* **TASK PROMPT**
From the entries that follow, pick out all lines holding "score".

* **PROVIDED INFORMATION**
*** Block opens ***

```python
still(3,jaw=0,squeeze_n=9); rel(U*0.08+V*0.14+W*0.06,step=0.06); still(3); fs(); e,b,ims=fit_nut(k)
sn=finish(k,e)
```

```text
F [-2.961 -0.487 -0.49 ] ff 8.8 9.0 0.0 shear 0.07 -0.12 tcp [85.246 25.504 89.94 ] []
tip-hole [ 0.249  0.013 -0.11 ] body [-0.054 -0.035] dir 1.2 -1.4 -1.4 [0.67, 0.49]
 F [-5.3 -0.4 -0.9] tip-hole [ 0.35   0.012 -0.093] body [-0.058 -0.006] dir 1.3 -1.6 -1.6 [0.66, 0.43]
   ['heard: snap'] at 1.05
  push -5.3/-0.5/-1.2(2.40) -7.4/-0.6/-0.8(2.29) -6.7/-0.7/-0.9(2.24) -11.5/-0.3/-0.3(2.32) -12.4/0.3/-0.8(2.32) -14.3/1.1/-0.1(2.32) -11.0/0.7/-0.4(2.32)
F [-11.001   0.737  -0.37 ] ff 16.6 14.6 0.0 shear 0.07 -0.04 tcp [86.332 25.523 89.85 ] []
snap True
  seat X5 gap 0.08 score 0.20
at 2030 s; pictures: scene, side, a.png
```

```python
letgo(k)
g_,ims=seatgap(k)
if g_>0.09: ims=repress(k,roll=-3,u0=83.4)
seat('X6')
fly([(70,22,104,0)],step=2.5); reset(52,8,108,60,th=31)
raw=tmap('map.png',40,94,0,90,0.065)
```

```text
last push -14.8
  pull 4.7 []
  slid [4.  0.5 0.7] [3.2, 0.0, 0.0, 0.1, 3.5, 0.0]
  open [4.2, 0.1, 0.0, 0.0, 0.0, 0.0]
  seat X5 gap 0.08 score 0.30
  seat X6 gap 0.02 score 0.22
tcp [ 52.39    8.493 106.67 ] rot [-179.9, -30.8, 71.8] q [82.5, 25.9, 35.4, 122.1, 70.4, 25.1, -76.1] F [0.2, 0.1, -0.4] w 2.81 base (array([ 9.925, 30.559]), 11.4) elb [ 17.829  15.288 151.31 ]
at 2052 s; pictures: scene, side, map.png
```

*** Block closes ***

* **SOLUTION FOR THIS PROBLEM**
  seat X5 gap 0.08 score 0.20
  seat X5 gap 0.08 score 0.30
  seat X6 gap 0.02 score 0.22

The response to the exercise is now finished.